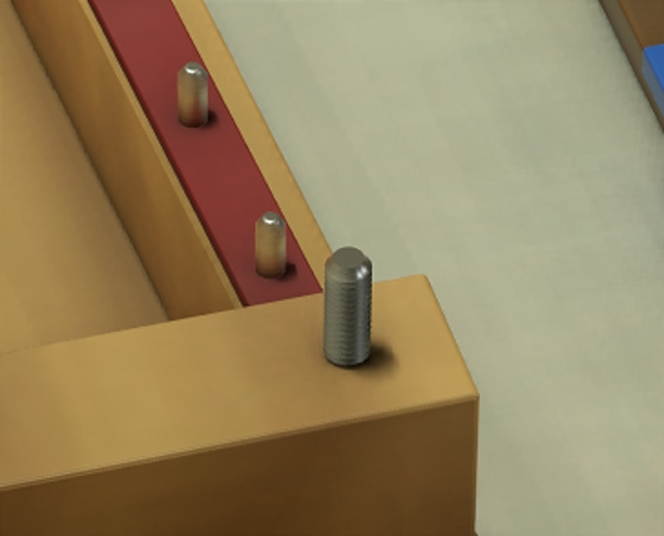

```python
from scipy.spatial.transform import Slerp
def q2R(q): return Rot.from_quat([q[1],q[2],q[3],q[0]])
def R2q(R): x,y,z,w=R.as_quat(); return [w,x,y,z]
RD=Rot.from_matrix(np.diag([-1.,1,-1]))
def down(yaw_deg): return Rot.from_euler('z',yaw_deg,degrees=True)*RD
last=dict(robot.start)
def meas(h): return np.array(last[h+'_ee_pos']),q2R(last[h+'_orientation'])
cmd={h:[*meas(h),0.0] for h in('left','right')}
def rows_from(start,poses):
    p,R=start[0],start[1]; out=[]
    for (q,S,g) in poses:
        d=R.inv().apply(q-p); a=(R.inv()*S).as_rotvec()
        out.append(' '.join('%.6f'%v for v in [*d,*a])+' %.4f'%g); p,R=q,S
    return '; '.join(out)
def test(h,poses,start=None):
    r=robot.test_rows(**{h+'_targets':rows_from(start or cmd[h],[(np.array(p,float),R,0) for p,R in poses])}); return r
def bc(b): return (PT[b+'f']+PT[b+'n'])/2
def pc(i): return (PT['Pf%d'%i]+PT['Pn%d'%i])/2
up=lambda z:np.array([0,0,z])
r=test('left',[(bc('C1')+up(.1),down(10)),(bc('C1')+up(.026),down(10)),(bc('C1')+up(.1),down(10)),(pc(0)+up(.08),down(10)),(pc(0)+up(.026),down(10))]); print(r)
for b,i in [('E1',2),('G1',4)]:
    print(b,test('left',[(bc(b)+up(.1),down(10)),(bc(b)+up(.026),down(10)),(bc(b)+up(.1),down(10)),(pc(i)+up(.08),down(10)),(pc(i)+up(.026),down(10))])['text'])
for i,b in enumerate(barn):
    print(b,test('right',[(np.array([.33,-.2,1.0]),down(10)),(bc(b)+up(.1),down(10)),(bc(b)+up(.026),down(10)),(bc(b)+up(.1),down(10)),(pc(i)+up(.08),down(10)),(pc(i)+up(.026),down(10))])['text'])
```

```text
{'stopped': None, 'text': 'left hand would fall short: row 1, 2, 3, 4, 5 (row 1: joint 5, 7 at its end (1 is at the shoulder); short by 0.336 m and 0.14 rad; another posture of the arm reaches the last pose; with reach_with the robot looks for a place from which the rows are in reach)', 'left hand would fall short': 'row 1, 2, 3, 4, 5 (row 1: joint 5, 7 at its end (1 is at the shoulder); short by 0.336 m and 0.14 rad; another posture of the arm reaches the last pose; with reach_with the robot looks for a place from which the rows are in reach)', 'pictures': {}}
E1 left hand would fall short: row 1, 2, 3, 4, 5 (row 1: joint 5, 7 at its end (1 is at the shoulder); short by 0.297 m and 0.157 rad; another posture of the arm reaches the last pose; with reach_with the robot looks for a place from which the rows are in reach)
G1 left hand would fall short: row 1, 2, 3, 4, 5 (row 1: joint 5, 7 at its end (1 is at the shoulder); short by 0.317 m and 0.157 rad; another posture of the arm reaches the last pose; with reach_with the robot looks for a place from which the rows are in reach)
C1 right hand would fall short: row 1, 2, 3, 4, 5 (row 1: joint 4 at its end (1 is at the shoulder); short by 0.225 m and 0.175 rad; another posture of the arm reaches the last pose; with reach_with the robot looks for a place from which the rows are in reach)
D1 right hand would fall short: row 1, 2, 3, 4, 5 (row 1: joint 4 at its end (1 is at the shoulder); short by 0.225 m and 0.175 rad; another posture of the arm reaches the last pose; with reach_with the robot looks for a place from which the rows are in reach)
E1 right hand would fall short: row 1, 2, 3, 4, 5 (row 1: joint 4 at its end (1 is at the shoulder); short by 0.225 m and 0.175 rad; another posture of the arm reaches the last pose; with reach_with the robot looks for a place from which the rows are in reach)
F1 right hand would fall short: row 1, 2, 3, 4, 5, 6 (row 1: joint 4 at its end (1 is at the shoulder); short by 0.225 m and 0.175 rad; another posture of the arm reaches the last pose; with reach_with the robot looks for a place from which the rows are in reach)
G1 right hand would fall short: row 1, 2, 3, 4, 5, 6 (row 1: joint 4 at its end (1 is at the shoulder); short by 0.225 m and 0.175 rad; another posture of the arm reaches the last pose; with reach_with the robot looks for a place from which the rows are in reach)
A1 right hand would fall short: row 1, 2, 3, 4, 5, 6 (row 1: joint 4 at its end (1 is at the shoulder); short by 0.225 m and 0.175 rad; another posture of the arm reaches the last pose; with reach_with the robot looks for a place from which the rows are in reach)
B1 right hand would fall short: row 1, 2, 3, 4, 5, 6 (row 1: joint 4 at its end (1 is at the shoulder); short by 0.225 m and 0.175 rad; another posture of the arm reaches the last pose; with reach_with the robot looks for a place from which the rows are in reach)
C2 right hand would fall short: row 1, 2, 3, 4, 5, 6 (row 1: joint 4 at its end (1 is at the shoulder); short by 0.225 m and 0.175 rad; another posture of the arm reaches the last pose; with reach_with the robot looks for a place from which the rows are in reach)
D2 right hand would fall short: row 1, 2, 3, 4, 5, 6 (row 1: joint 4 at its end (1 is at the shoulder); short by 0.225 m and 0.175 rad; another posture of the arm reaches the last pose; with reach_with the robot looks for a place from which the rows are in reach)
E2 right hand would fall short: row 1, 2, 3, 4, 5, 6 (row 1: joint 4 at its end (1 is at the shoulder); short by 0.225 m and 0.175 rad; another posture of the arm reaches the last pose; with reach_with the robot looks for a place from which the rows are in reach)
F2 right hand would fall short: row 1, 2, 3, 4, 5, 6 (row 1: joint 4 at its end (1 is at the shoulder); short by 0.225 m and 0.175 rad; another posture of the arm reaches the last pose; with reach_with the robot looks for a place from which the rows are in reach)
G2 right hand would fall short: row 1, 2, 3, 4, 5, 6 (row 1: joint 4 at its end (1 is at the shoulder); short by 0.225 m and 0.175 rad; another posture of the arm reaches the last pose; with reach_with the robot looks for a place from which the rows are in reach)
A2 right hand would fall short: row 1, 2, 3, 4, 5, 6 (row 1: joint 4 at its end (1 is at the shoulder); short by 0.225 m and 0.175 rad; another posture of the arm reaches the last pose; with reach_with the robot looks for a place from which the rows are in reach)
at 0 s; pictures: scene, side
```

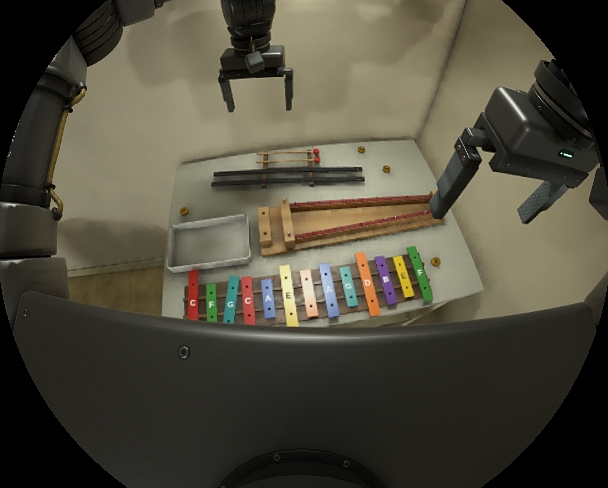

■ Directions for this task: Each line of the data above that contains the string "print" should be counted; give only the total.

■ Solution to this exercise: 3